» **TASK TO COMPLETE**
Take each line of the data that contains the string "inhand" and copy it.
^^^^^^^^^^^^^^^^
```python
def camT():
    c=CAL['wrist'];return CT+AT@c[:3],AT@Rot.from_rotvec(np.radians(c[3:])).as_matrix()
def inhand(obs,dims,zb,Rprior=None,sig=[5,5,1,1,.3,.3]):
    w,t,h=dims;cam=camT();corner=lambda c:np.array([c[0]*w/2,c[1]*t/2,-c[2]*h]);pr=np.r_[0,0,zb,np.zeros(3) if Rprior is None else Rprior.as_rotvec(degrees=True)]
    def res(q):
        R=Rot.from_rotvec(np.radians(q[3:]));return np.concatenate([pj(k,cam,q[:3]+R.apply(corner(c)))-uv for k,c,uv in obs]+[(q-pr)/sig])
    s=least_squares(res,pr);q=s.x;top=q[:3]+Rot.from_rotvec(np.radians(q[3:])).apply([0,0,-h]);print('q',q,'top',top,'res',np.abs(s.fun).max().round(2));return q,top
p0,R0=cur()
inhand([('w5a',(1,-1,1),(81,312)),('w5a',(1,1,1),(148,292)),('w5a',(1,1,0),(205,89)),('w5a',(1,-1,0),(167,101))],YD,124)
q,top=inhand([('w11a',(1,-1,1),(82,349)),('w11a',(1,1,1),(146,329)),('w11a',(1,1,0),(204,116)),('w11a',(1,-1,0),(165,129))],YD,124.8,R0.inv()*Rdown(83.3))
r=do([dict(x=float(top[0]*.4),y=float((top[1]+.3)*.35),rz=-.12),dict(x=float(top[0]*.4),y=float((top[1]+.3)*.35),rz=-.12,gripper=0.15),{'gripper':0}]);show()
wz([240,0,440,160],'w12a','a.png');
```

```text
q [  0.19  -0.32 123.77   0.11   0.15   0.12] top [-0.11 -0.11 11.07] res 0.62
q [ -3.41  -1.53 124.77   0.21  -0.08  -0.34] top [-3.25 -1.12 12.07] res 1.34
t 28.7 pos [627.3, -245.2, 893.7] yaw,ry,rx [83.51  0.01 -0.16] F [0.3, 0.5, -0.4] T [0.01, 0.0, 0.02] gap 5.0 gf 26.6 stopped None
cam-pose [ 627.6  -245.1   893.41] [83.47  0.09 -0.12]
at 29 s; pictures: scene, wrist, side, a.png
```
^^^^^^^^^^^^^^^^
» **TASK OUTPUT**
def inhand(obs,dims,zb,Rprior=None,sig=[5,5,1,1,.3,.3]):
inhand([('w5a',(1,-1,1),(81,312)),('w5a',(1,1,1),(148,292)),('w5a',(1,1,0),(205,89)),('w5a',(1,-1,0),(167,101))],YD,124)
q,top=inhand([('w11a',(1,-1,1),(82,349)),('w11a',(1,1,1),(146,329)),('w11a',(1,1,0),(204,116)),('w11a',(1,-1,0),(165,129))],YD,124.8,R0.inv()*Rdown(83.3))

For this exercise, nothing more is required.